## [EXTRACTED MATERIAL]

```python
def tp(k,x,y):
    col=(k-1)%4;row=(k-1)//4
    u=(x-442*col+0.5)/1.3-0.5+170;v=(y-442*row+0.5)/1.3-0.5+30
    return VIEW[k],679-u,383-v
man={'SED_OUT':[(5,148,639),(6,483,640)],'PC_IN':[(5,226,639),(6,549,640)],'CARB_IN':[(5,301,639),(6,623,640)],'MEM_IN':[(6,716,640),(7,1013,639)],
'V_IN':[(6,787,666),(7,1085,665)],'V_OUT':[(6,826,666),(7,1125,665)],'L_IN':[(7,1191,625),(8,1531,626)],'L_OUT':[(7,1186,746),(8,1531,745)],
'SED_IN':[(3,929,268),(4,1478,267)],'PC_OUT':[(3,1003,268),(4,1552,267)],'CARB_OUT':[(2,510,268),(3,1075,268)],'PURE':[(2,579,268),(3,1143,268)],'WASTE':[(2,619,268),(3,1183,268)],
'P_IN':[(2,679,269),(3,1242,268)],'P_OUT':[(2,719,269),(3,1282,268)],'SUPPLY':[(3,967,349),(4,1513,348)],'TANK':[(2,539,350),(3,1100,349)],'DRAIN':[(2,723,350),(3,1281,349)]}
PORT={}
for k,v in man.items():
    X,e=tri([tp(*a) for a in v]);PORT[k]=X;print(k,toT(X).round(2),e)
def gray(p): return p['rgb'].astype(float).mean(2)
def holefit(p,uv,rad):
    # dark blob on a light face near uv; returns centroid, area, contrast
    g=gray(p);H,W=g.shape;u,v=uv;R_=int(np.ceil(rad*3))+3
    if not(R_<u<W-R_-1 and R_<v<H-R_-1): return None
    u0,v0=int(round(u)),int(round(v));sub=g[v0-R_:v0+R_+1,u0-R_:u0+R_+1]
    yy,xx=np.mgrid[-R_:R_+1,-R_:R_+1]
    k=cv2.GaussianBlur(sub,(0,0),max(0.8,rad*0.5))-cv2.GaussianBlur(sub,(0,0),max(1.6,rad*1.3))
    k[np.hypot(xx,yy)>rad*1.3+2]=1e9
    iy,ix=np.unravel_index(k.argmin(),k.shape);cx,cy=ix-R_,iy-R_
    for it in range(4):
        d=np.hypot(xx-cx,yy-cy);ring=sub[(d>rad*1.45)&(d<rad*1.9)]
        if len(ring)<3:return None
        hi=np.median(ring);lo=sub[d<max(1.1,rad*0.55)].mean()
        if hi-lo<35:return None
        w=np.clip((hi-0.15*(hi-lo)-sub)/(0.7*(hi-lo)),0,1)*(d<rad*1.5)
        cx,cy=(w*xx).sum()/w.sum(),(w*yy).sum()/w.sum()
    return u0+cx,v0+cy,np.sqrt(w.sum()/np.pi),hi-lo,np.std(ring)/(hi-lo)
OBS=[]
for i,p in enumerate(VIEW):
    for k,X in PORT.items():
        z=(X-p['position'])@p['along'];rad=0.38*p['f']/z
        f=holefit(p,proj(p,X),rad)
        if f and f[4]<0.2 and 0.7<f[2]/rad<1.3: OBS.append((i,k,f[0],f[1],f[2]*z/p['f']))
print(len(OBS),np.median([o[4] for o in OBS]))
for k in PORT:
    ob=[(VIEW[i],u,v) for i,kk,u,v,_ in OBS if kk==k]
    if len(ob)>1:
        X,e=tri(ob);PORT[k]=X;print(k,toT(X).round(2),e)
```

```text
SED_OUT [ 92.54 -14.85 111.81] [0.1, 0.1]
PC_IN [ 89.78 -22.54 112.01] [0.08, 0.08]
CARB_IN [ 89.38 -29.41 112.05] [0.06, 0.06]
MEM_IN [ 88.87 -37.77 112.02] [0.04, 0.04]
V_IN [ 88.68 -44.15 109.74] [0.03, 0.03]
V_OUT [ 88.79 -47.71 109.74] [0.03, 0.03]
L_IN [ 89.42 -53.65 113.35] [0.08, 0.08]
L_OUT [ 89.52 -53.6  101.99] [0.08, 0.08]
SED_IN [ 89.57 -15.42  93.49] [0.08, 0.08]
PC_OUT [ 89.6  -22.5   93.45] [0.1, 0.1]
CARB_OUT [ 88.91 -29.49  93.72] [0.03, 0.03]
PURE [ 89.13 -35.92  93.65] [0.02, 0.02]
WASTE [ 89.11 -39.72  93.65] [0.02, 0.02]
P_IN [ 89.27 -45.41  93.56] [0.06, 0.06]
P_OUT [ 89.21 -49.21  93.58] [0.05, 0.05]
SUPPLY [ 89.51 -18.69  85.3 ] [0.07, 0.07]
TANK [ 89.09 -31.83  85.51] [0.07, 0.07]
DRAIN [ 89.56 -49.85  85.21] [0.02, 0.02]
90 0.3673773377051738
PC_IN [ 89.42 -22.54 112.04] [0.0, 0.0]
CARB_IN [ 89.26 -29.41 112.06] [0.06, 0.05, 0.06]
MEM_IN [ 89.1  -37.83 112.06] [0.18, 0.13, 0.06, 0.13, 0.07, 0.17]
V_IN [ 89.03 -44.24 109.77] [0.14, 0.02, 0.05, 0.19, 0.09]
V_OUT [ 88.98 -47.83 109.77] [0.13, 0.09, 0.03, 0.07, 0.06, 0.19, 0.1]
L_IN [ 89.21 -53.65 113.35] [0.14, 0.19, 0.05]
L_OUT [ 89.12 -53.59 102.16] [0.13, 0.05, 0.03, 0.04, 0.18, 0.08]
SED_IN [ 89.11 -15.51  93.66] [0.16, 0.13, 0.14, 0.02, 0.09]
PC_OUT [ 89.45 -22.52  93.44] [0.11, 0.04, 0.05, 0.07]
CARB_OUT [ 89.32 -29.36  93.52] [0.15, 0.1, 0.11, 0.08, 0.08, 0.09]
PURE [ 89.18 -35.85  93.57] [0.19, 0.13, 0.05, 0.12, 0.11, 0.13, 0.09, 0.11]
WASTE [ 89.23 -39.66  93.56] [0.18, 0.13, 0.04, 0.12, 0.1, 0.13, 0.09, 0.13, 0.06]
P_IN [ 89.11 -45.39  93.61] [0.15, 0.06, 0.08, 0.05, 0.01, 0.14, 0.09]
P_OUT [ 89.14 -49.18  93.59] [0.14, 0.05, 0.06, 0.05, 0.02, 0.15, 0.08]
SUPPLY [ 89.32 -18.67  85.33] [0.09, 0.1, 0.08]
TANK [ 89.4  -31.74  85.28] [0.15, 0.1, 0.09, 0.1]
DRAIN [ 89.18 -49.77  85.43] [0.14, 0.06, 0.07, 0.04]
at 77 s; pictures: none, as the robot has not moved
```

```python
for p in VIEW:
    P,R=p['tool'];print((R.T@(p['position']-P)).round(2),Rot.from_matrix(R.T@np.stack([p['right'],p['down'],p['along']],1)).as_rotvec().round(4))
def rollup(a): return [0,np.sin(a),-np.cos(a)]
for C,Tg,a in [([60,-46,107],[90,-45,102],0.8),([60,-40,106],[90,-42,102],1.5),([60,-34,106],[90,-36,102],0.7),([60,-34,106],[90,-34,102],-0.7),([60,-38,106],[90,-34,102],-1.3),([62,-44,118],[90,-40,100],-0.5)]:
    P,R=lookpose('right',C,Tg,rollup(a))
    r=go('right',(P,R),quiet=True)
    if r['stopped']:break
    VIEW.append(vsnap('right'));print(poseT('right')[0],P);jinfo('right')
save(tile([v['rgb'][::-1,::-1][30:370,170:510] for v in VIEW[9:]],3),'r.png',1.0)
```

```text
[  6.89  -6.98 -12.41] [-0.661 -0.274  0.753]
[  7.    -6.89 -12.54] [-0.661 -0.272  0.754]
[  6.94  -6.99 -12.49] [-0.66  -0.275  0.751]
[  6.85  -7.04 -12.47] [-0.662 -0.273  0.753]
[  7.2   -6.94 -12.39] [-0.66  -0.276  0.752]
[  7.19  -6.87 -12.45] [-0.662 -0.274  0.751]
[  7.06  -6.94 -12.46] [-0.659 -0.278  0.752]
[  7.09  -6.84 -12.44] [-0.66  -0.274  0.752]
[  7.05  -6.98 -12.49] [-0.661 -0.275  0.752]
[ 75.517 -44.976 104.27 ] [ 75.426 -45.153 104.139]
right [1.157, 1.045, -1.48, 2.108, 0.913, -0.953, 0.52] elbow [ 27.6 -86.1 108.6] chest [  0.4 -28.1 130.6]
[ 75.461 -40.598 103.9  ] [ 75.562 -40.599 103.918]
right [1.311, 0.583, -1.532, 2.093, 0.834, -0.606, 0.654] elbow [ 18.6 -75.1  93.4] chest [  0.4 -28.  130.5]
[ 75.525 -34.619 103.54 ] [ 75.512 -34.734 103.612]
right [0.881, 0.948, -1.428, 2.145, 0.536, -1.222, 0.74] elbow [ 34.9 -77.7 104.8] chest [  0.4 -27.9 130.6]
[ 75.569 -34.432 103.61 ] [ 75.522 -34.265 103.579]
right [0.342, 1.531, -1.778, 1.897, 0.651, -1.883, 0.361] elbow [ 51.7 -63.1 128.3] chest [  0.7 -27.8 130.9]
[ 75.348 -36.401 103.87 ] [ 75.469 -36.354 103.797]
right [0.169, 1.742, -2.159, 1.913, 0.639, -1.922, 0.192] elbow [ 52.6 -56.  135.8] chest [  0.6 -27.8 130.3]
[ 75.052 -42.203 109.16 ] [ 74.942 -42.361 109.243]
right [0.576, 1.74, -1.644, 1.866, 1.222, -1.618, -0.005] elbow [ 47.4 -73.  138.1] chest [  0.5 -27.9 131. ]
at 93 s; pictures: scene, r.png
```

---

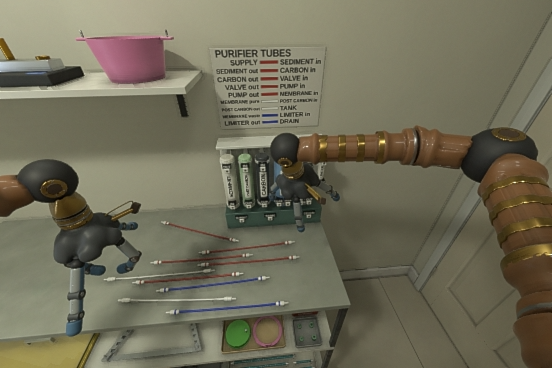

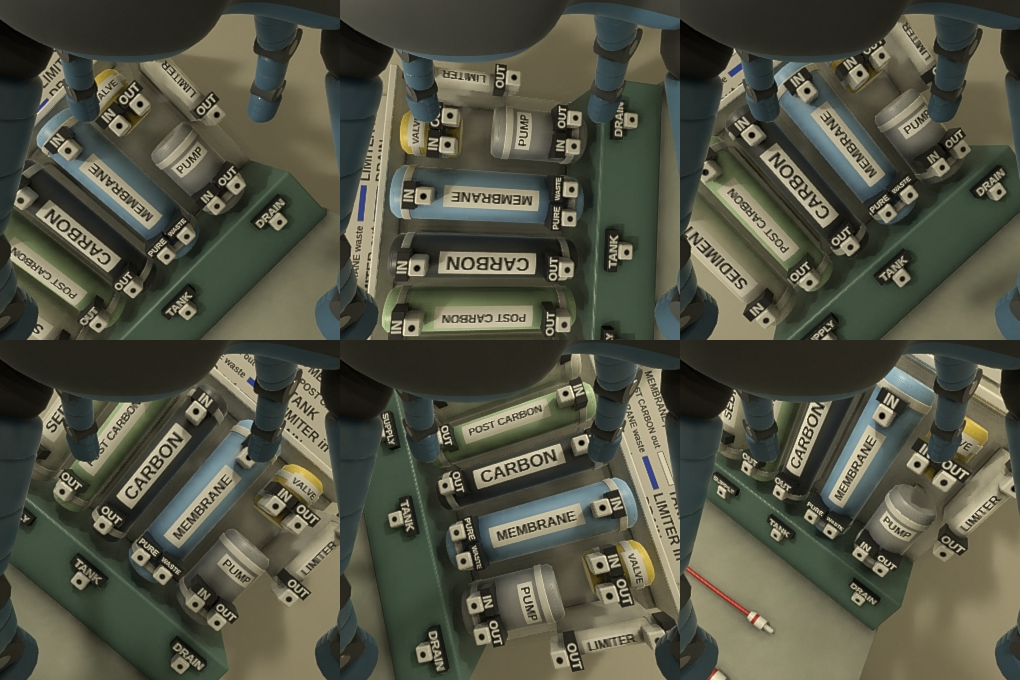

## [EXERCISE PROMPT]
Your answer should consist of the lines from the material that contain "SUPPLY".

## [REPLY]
'P_IN':[(2,679,269),(3,1242,268)],'P_OUT':[(2,719,269),(3,1282,268)],'SUPPLY':[(3,967,349),(4,1513,348)],'TANK':[(2,539,350),(3,1100,349)],'DRAIN':[(2,723,350),(3,1281,349)]}
SUPPLY [ 89.51 -18.69  85.3 ] [0.07, 0.07]
SUPPLY [ 89.32 -18.67  85.33] [0.09, 0.1, 0.08]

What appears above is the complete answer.